Robin Salomon, a lobbyist with the 1300 Group in Washington, told the housing association that HUD "has expressed a real willingness to go ahead, move forward, and negotiate with you, one-on-one, not in a pool."
Salomon said state and local housing officials who want to buy a non-performing loan from HUD should begin now to find the projects in their jurisdictions financed with those loans. He advised the officials to make a Freedom of Information Act request to HUD seeking "all the insured deals in your jurisdiction, current or defaulted, subsidized or not, name and address."
The loans HUD intends to sell were insured by the agency and assigned to HUD when borrowers defaulted. HUD has been unable to sell the loans because of a 1987 law that requires the department to offer subsidies to buyers of the loans under Section 8 of the housing code to ensure that the properties are preserved for low-income tenants.
Before beginning the loan sale process, HUD is waiting for Congress to pass legislation that the agency proposed to ease the subsidy requirement by allowing HUD to use other methods to guarantee that the projects remain low-income. The Senate Banking Committee passed the bill last month, and the House Banking Committee passed a slightly narrower version last week.
A Senate housing aide said he hopes Congress can take final action on the legislation before adjourning for the year. Adjournment is expected late this week or early next week.
Retsinas also told the housing association he hopes to reinvigorate the Federal Housing Administration through both the loan sales and a new insurance program the department plans to propose in the near future. Under the program, state and local housing agencies would share the insurance risk on housing loans backed by the federal government.
"I want you to know that I did not come to Washington, D.C., to preside over the demise of the Federal Housing Administration," Retsinas said.
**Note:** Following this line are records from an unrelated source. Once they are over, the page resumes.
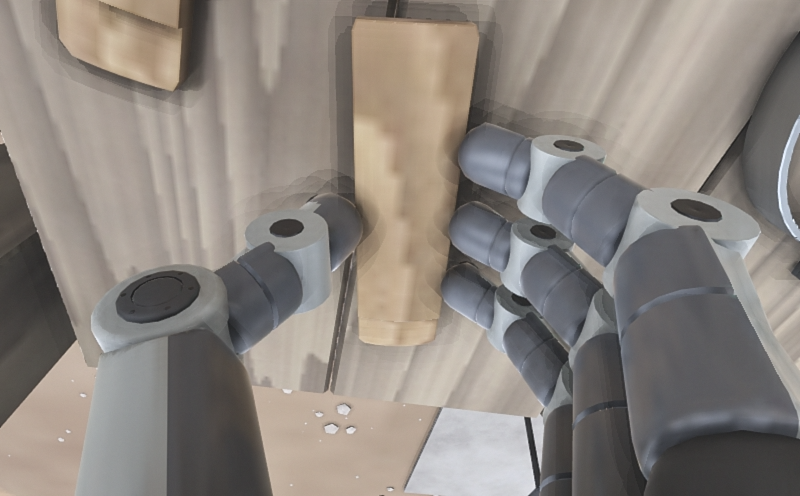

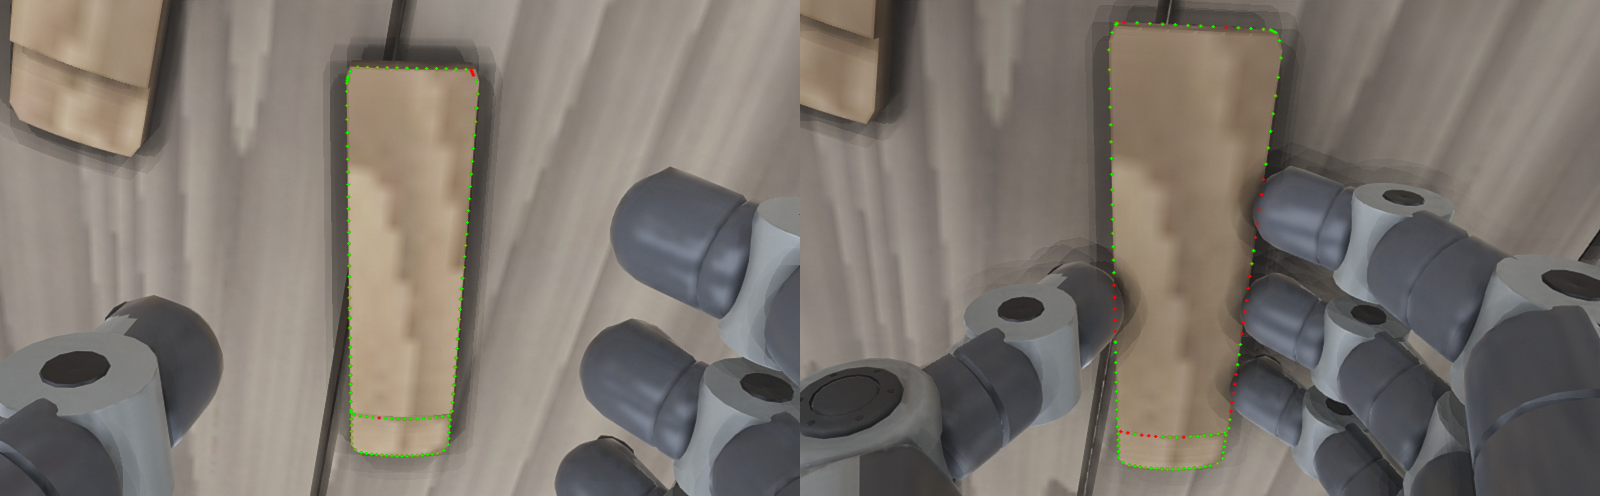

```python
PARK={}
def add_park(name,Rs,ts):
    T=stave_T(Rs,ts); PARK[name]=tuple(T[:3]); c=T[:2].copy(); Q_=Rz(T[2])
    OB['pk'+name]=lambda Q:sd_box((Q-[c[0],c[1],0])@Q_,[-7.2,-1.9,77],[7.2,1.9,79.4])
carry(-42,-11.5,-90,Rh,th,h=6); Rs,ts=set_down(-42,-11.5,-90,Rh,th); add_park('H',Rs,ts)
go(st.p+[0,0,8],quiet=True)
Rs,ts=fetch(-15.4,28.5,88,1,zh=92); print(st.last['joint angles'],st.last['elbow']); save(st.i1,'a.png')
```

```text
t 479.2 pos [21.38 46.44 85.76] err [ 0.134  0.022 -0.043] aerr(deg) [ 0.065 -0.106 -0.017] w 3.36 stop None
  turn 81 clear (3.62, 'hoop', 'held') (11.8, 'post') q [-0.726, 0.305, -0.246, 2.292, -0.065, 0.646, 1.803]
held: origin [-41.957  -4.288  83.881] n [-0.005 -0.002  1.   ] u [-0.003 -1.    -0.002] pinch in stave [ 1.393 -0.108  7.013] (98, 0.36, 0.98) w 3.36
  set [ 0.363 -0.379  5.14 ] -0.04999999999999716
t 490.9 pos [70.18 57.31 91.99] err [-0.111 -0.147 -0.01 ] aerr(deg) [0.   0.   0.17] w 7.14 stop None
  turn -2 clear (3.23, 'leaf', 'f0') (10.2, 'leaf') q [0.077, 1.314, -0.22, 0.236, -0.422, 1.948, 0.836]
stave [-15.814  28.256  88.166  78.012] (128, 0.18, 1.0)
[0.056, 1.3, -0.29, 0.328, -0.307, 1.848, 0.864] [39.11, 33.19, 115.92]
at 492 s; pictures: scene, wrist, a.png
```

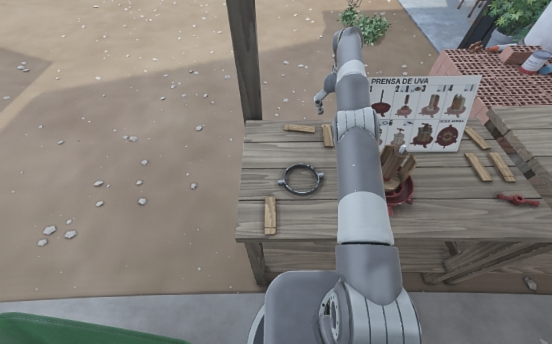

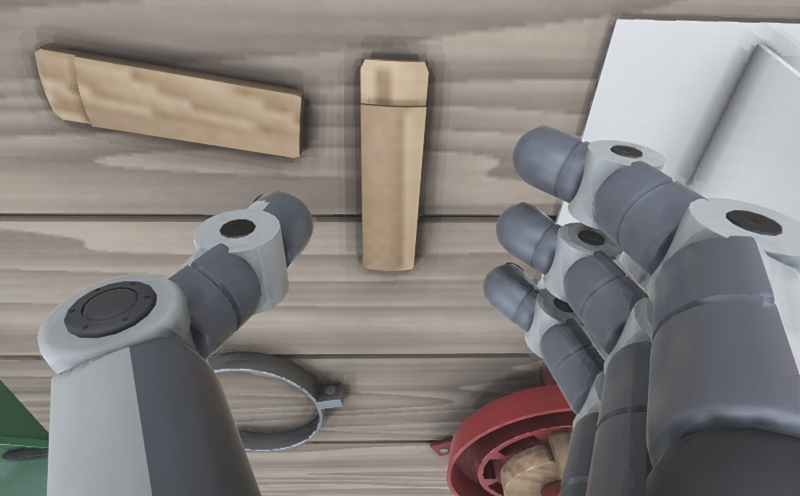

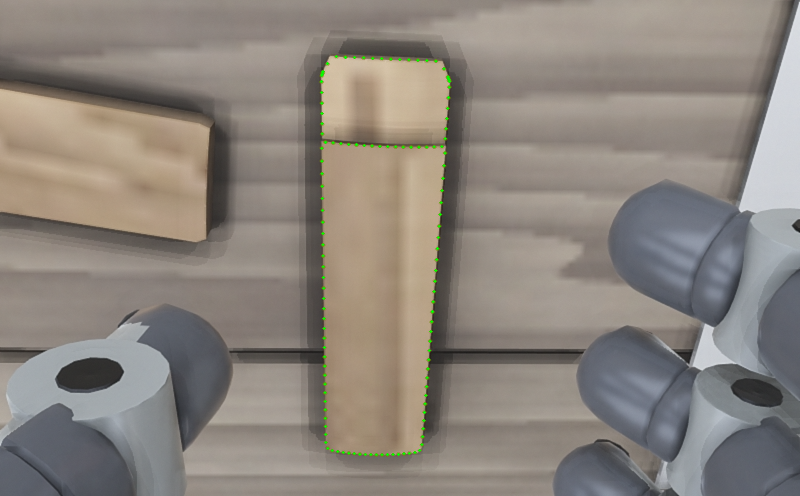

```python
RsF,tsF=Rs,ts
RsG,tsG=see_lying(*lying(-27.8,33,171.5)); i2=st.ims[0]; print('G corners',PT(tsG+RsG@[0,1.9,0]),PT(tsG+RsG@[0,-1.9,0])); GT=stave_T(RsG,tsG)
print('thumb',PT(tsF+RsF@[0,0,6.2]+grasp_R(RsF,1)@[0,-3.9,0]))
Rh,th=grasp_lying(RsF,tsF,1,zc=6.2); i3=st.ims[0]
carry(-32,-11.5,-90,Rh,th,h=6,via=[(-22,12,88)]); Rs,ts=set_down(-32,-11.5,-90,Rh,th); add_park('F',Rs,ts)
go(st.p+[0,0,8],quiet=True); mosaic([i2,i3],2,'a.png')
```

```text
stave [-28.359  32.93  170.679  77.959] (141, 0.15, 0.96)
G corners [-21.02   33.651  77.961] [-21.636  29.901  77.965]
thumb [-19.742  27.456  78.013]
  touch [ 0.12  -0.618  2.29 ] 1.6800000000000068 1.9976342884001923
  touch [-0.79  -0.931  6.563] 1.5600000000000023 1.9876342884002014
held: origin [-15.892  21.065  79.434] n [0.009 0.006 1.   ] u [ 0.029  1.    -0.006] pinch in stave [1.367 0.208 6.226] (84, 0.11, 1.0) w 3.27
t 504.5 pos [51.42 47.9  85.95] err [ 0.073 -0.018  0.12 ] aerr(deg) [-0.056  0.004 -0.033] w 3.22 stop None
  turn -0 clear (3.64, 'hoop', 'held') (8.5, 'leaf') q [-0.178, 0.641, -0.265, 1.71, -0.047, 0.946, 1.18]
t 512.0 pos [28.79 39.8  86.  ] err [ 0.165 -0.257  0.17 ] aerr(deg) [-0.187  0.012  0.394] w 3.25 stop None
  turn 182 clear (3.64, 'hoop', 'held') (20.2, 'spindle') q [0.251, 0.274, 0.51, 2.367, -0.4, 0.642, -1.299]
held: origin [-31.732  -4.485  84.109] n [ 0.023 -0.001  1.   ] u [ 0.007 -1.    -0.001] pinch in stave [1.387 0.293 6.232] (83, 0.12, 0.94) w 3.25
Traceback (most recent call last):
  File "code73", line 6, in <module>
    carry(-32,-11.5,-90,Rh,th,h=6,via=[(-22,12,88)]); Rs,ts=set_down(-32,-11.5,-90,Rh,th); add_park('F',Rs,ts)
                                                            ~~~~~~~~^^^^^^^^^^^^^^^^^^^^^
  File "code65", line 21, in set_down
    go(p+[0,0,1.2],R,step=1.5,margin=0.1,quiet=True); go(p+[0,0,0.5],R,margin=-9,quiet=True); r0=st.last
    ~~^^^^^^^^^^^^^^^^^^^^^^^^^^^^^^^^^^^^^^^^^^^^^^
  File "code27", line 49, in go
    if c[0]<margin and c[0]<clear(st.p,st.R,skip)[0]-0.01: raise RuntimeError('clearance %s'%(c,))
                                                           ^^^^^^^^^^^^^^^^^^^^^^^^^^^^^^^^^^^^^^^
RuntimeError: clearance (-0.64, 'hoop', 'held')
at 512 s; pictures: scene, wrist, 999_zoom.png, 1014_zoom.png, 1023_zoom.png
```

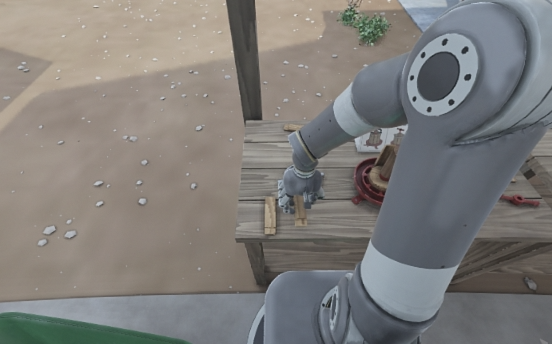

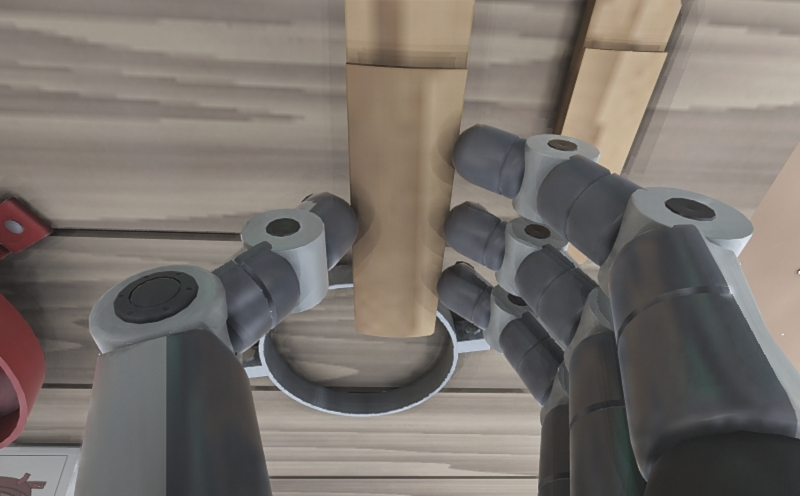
When he arrived at HUD earlier this year, Retsinas said he instigated a thorough accounting of the FHA's housing insurance programs, and was concerned by what he found. One of the startling discoveries was that 27% -- that is, nearly $12 billion -- of the FHA's insurance in force at the time was at risk," Retsinas said.
"We are on the precipice of a major crisis for the American taxpayer, and more importantly for the mission that [state and local housing officials] undertake," he said. "If we don't take care of business and deal with these issues, then we're not going to be trusted to develop and design new housing programs."
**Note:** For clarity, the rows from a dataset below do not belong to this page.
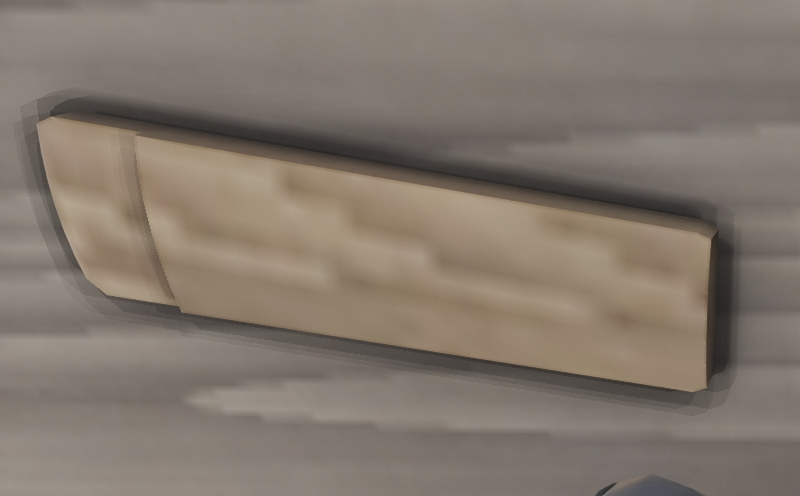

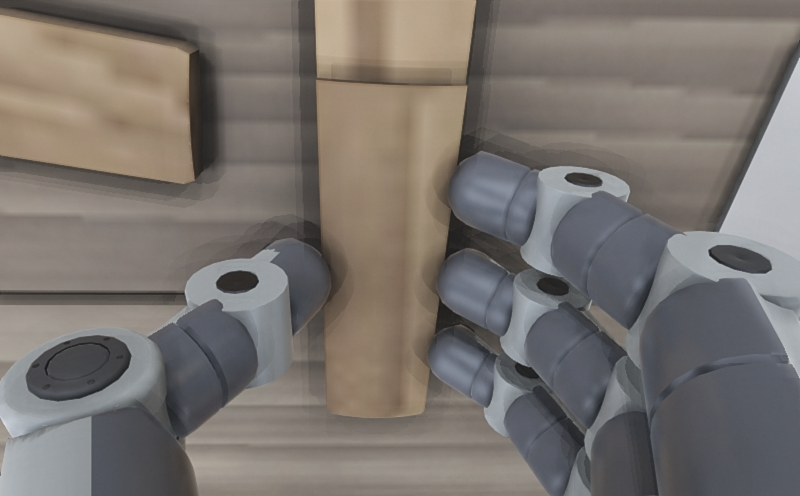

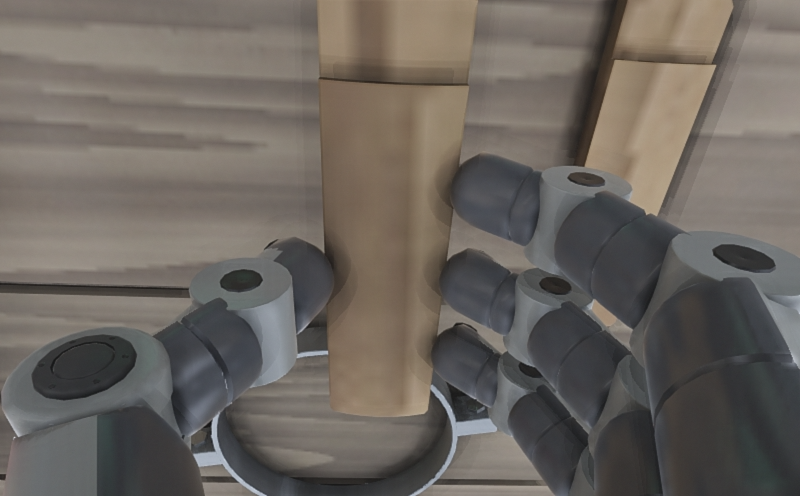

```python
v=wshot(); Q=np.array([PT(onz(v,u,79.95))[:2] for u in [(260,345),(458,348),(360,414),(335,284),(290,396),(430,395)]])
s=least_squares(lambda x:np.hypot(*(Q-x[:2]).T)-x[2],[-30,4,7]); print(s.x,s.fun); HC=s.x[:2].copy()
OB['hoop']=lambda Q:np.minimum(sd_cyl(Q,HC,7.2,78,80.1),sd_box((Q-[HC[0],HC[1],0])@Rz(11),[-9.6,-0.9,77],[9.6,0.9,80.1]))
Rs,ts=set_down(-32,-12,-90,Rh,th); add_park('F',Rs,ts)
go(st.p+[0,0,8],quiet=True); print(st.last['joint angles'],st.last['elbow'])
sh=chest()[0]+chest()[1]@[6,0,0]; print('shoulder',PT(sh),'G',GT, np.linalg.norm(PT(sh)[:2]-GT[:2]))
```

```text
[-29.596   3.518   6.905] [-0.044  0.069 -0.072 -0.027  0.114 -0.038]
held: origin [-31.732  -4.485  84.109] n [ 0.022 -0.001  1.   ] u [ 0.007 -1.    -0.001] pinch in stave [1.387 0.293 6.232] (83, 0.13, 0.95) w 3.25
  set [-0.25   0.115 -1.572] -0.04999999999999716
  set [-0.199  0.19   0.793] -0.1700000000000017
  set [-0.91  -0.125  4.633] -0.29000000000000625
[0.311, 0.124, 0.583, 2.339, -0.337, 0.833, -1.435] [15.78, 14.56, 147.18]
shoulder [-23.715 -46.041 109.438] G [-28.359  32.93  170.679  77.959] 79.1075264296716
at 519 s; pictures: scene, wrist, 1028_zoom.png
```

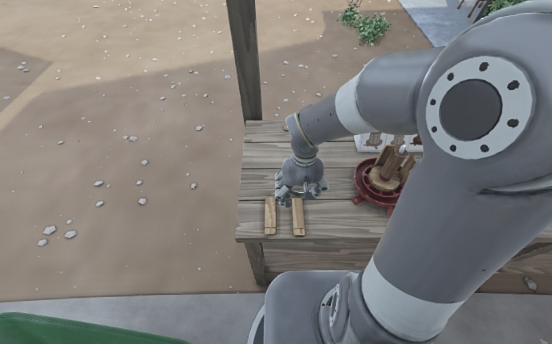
In his former position as executive director of the Rhode Island Housing and Mortgage Finance Corp., Retsinas lobbied Congress to permanently extend the low-income housing tax credit and the tax exemption for mortgage revenue bonds. Legislation was enacted in August to make the two tax breaks permanent.
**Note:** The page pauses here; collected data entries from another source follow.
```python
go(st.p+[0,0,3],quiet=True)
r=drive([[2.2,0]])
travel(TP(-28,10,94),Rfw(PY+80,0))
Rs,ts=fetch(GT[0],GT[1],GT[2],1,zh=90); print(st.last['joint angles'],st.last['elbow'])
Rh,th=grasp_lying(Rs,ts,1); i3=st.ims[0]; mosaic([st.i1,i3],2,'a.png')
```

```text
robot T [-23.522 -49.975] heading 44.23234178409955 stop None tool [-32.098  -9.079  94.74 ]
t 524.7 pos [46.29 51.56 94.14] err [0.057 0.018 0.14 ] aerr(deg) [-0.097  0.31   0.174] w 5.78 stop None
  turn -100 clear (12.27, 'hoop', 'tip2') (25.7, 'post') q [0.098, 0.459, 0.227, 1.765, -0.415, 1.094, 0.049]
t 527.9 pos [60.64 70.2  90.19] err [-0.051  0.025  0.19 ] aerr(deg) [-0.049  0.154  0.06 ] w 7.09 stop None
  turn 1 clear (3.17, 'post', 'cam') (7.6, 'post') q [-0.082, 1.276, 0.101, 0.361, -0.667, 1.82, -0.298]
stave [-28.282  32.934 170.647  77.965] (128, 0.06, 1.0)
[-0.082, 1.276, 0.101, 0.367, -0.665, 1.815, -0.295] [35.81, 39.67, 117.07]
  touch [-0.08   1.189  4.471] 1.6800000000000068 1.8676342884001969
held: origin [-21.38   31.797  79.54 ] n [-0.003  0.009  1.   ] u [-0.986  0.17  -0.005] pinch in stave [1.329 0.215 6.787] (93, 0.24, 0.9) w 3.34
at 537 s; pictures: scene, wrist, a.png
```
Retsinas told the housing association that given ever tightening federal budget constraints, it was a stroke of luck that the housing community won the permanent extensions in 1993.
"If we hadn't made it under the window [this yearl, I'm not sure the window would have opened again," Retsinas said. "It is a very, very, very. difficult budget environment. I'm not sure the window will open again for that kind of program."
Retsinas said he has "seen some of the early numbers on the fiscal year 1995 budget, and they're pretty frightening." He did not elaborate.